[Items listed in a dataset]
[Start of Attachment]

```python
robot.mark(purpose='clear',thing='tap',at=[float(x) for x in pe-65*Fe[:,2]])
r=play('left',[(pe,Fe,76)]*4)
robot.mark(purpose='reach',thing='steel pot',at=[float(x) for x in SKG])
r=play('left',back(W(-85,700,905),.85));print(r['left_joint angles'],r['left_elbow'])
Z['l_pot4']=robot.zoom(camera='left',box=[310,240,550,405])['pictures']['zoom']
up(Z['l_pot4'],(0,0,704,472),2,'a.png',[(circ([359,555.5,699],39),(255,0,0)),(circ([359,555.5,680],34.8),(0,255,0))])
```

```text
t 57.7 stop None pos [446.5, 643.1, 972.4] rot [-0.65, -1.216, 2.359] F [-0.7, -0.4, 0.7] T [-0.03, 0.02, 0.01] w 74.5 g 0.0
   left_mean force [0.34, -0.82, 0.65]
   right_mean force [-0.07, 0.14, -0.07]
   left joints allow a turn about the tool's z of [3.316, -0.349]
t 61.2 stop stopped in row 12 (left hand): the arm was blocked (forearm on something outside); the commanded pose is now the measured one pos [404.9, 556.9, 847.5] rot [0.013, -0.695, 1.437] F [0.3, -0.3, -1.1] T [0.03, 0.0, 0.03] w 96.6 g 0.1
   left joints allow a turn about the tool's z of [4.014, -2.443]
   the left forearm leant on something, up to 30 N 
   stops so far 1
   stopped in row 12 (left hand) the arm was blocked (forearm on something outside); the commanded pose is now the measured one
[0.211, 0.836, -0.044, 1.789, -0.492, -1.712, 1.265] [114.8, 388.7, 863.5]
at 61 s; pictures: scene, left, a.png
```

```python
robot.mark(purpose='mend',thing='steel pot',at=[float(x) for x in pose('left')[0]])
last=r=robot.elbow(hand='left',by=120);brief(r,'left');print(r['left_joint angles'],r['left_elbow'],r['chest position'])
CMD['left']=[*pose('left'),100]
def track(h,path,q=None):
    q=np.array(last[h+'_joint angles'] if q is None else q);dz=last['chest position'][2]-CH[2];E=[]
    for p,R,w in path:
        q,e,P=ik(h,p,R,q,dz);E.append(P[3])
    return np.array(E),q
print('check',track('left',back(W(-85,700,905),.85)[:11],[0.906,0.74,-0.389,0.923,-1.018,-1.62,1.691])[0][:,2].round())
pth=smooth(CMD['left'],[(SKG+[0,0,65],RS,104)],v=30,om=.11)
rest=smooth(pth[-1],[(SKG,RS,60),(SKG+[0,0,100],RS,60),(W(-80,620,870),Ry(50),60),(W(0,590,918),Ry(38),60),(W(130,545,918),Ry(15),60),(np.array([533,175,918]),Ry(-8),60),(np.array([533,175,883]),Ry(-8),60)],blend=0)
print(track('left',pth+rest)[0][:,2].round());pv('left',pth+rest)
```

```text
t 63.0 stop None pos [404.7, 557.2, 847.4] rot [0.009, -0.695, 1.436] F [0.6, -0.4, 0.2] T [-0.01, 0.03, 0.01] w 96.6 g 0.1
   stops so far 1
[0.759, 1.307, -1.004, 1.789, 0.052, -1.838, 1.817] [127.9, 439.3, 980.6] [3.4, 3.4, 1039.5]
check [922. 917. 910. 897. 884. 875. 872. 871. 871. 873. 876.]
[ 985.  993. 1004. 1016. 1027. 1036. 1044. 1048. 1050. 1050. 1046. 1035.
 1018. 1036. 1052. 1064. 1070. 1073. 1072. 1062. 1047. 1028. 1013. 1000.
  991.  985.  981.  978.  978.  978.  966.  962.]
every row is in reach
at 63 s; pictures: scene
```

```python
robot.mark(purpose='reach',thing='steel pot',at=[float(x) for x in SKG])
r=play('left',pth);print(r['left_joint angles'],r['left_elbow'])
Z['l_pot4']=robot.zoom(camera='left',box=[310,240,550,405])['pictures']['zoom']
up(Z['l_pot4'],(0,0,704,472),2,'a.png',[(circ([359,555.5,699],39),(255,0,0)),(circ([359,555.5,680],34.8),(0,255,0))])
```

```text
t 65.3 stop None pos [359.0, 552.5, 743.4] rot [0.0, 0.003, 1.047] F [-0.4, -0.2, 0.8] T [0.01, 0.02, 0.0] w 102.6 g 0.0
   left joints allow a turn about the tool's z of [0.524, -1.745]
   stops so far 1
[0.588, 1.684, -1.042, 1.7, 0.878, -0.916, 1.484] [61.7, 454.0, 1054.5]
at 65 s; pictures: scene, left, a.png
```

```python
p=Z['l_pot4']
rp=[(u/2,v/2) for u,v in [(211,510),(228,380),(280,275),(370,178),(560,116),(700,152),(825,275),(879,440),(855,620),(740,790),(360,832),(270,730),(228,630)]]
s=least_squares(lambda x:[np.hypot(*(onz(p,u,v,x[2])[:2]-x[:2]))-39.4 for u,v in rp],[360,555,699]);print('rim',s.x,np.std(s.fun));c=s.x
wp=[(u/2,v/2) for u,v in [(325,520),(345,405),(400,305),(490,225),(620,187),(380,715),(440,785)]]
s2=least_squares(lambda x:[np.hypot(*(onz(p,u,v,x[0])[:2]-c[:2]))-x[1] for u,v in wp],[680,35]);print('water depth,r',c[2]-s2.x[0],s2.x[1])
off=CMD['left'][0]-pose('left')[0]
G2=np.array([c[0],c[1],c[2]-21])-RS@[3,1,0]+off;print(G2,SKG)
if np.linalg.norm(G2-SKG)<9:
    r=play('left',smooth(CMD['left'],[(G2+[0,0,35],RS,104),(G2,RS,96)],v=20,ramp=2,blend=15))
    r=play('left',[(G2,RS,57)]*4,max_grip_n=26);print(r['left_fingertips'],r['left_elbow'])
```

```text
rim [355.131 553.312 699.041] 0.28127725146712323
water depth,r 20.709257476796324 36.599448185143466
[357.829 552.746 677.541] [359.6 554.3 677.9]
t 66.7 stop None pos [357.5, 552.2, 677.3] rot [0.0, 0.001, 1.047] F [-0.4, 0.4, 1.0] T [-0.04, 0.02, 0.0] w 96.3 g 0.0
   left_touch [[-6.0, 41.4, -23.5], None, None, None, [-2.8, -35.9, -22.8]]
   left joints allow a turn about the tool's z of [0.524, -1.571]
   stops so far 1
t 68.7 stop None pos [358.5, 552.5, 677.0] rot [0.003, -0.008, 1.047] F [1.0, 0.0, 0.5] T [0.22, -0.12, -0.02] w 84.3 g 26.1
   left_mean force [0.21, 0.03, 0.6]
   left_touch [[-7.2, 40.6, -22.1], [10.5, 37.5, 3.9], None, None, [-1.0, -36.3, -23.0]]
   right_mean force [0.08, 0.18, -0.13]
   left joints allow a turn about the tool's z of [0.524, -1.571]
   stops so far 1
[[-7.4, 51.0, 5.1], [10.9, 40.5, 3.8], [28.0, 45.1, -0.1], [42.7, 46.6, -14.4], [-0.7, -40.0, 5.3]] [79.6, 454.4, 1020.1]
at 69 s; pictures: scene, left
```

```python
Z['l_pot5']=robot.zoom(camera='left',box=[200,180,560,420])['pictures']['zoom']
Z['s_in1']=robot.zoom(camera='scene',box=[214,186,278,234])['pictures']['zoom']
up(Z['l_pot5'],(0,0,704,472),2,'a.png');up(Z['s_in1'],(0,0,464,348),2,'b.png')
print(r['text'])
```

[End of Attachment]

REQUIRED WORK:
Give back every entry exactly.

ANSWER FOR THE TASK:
```python
robot.mark(purpose='clear',thing='tap',at=[float(x) for x in pe-65*Fe[:,2]])
r=play('left',[(pe,Fe,76)]*4)
robot.mark(purpose='reach',thing='steel pot',at=[float(x) for x in SKG])
r=play('left',back(W(-85,700,905),.85));print(r['left_joint angles'],r['left_elbow'])
Z['l_pot4']=robot.zoom(camera='left',box=[310,240,550,405])['pictures']['zoom']
up(Z['l_pot4'],(0,0,704,472),2,'a.png',[(circ([359,555.5,699],39),(255,0,0)),(circ([359,555.5,680],34.8),(0,255,0))])
```

```text
t 57.7 stop None pos [446.5, 643.1, 972.4] rot [-0.65, -1.216, 2.359] F [-0.7, -0.4, 0.7] T [-0.03, 0.02, 0.01] w 74.5 g 0.0
   left_mean force [0.34, -0.82, 0.65]
   right_mean force [-0.07, 0.14, -0.07]
   left joints allow a turn about the tool's z of [3.316, -0.349]
t 61.2 stop stopped in row 12 (left hand): the arm was blocked (forearm on something outside); the commanded pose is now the measured one pos [404.9, 556.9, 847.5] rot [0.013, -0.695, 1.437] F [0.3, -0.3, -1.1] T [0.03, 0.0, 0.03] w 96.6 g 0.1
   left joints allow a turn about the tool's z of [4.014, -2.443]
   the left forearm leant on something, up to 30 N 
   stops so far 1
   stopped in row 12 (left hand) the arm was blocked (forearm on something outside); the commanded pose is now the measured one
[0.211, 0.836, -0.044, 1.789, -0.492, -1.712, 1.265] [114.8, 388.7, 863.5]
at 61 s; pictures: scene, left, a.png
```

```python
robot.mark(purpose='mend',thing='steel pot',at=[float(x) for x in pose('left')[0]])
last=r=robot.elbow(hand='left',by=120);brief(r,'left');print(r['left_joint angles'],r['left_elbow'],r['chest position'])
CMD['left']=[*pose('left'),100]
def track(h,path,q=None):
    q=np.array(last[h+'_joint angles'] if q is None else q);dz=last['chest position'][2]-CH[2];E=[]
    for p,R,w in path:
        q,e,P=ik(h,p,R,q,dz);E.append(P[3])
    return np.array(E),q
print('check',track('left',back(W(-85,700,905),.85)[:11],[0.906,0.74,-0.389,0.923,-1.018,-1.62,1.691])[0][:,2].round())
pth=smooth(CMD['left'],[(SKG+[0,0,65],RS,104)],v=30,om=.11)
rest=smooth(pth[-1],[(SKG,RS,60),(SKG+[0,0,100],RS,60),(W(-80,620,870),Ry(50),60),(W(0,590,918),Ry(38),60),(W(130,545,918),Ry(15),60),(np.array([533,175,918]),Ry(-8),60),(np.array([533,175,883]),Ry(-8),60)],blend=0)
print(track('left',pth+rest)[0][:,2].round());pv('left',pth+rest)
```

```text
t 63.0 stop None pos [404.7, 557.2, 847.4] rot [0.009, -0.695, 1.436] F [0.6, -0.4, 0.2] T [-0.01, 0.03, 0.01] w 96.6 g 0.1
   stops so far 1
[0.759, 1.307, -1.004, 1.789, 0.052, -1.838, 1.817] [127.9, 439.3, 980.6] [3.4, 3.4, 1039.5]
check [922. 917. 910. 897. 884. 875. 872. 871. 871. 873. 876.]
[ 985.  993. 1004. 1016. 1027. 1036. 1044. 1048. 1050. 1050. 1046. 1035.
 1018. 1036. 1052. 1064. 1070. 1073. 1072. 1062. 1047. 1028. 1013. 1000.
  991.  985.  981.  978.  978.  978.  966.  962.]
every row is in reach
at 63 s; pictures: scene
```

```python
robot.mark(purpose='reach',thing='steel pot',at=[float(x) for x in SKG])
r=play('left',pth);print(r['left_joint angles'],r['left_elbow'])
Z['l_pot4']=robot.zoom(camera='left',box=[310,240,550,405])['pictures']['zoom']
up(Z['l_pot4'],(0,0,704,472),2,'a.png',[(circ([359,555.5,699],39),(255,0,0)),(circ([359,555.5,680],34.8),(0,255,0))])
```

```text
t 65.3 stop None pos [359.0, 552.5, 743.4] rot [0.0, 0.003, 1.047] F [-0.4, -0.2, 0.8] T [0.01, 0.02, 0.0] w 102.6 g 0.0
   left joints allow a turn about the tool's z of [0.524, -1.745]
   stops so far 1
[0.588, 1.684, -1.042, 1.7, 0.878, -0.916, 1.484] [61.7, 454.0, 1054.5]
at 65 s; pictures: scene, left, a.png
```

```python
p=Z['l_pot4']
rp=[(u/2,v/2) for u,v in [(211,510),(228,380),(280,275),(370,178),(560,116),(700,152),(825,275),(879,440),(855,620),(740,790),(360,832),(270,730),(228,630)]]
s=least_squares(lambda x:[np.hypot(*(onz(p,u,v,x[2])[:2]-x[:2]))-39.4 for u,v in rp],[360,555,699]);print('rim',s.x,np.std(s.fun));c=s.x
wp=[(u/2,v/2) for u,v in [(325,520),(345,405),(400,305),(490,225),(620,187),(380,715),(440,785)]]
s2=least_squares(lambda x:[np.hypot(*(onz(p,u,v,x[0])[:2]-c[:2]))-x[1] for u,v in wp],[680,35]);print('water depth,r',c[2]-s2.x[0],s2.x[1])
off=CMD['left'][0]-pose('left')[0]
G2=np.array([c[0],c[1],c[2]-21])-RS@[3,1,0]+off;print(G2,SKG)
if np.linalg.norm(G2-SKG)<9:
    r=play('left',smooth(CMD['left'],[(G2+[0,0,35],RS,104),(G2,RS,96)],v=20,ramp=2,blend=15))
    r=play('left',[(G2,RS,57)]*4,max_grip_n=26);print(r['left_fingertips'],r['left_elbow'])
```

```text
rim [355.131 553.312 699.041] 0.28127725146712323
water depth,r 20.709257476796324 36.599448185143466
[357.829 552.746 677.541] [359.6 554.3 677.9]
t 66.7 stop None pos [357.5, 552.2, 677.3] rot [0.0, 0.001, 1.047] F [-0.4, 0.4, 1.0] T [-0.04, 0.02, 0.0] w 96.3 g 0.0
   left_touch [[-6.0, 41.4, -23.5], None, None, None, [-2.8, -35.9, -22.8]]
   left joints allow a turn about the tool's z of [0.524, -1.571]
   stops so far 1
t 68.7 stop None pos [358.5, 552.5, 677.0] rot [0.003, -0.008, 1.047] F [1.0, 0.0, 0.5] T [0.22, -0.12, -0.02] w 84.3 g 26.1
   left_mean force [0.21, 0.03, 0.6]
   left_touch [[-7.2, 40.6, -22.1], [10.5, 37.5, 3.9], None, None, [-1.0, -36.3, -23.0]]
   right_mean force [0.08, 0.18, -0.13]
   left joints allow a turn about the tool's z of [0.524, -1.571]
   stops so far 1
[[-7.4, 51.0, 5.1], [10.9, 40.5, 3.8], [28.0, 45.1, -0.1], [42.7, 46.6, -14.4], [-0.7, -40.0, 5.3]] [79.6, 454.4, 1020.1]
at 69 s; pictures: scene, left
```

```python
Z['l_pot5']=robot.zoom(camera='left',box=[200,180,560,420])['pictures']['zoom']
Z['s_in1']=robot.zoom(camera='scene',box=[214,186,278,234])['pictures']['zoom']
up(Z['l_pot5'],(0,0,704,472),2,'a.png');up(Z['s_in1'],(0,0,464,348),2,'b.png')
print(r['text'])
```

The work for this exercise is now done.